STATION 10 At a time when this hilltop was open pasture, this was the site of a saltlick. The concentrated activity of the cattle pulverized the soil and in dry weather dust blew off leaving a depression, in a process similar to the formation of buffalo wallows in earlier times, the remains of some of which still exist elsewhere at the Field Station. Residual salt still renders this spot attractive to whitetail deer (Odocoileus virginianus). Red cedar trees nearby have been partly girdled by one or more bucks using them to polish their antlers. The springy stems and branches of red cedar make them a favorite tree for such activity by bucks in the autumn.
STATION 11 During the past half century this wooded slope has changed little in appearance, in contrast to some other areas on the Reservation that are much altered by succession. However, American elm, which was formerly the dominant tree on this slope, has been largely replaced by other species. Elms were greatly reduced by a die-off that began in the 1950s from the introduction of Dutch Elm disease and its carrier the European elm bark beetle (Scolytus multistriatus).
Tree ring analysis performed in the 1950s at the base of this slope indicated that this stand of forest dates back at least several decades into the late 1800s, when Douglas County had much more tallgrass prairie and less woodland. The double or multiple trunks evident on many of the oaks and hickories on this site are a result of regenerated stump sprouts following tree-cutting in the first half of the twentieth century.

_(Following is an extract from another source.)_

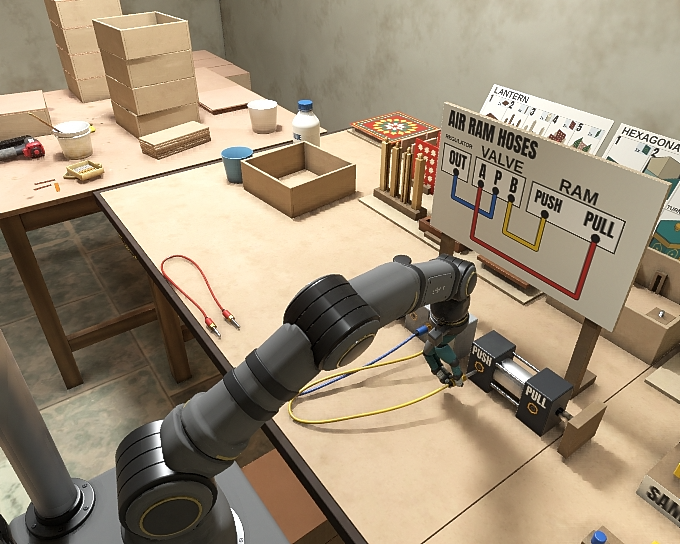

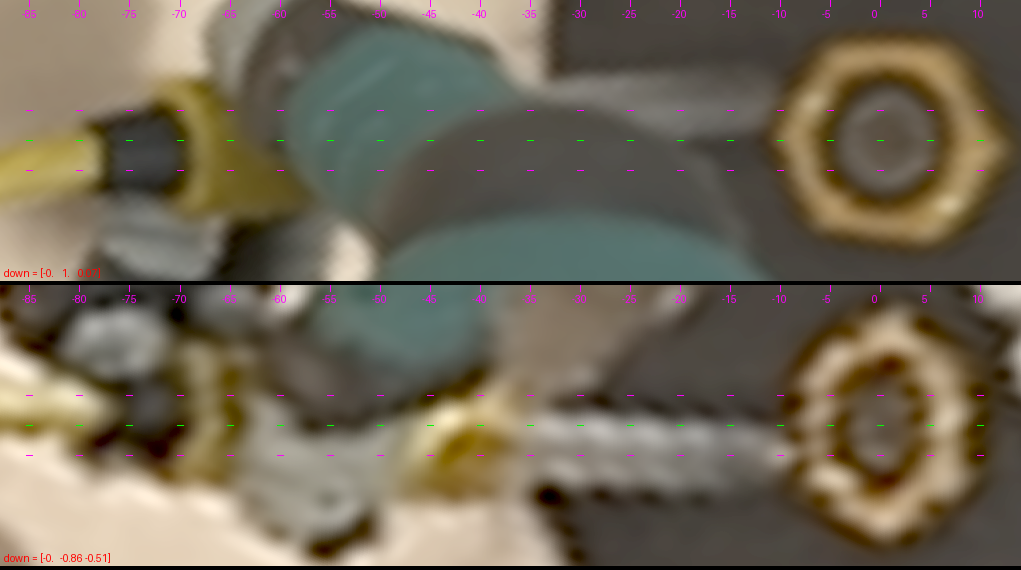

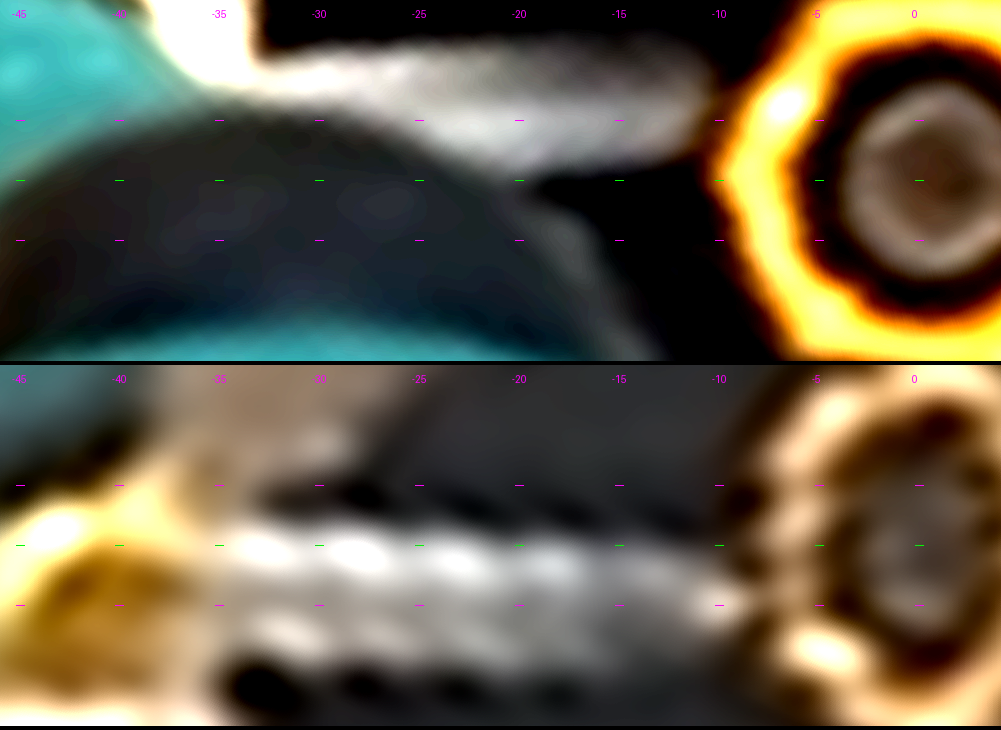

STATION 12 This intermittent stream is a tributary of Mud Creek, which in turn empties into the Kansas River. The streambed is a corridor for moisture-loving animals like the Blanchard's cricket frog (Acris crepitans), snapping turtle, and northern water snake (Nerodia sipedon) and their predator the raccoon (Procyon lotor). Sycamores (Platanus occidentalis) grow in this rocky ravine farther upstream. Plains cottonwoods (Populus deltoides ssp. monilifera) like this one and the giant specimen near the stream crossing farther downstream, establish themselves where there are silt deposits. There is evidence that since European settlement severe erosion has occurred, with down-cutting of the gully channel. In presettlement times the gully was much shallower and the aquatic habitat more extensive, with many small dams (made and maintained by beaver) and sloughs where now there are cultivated fields on the land west of the Reservation.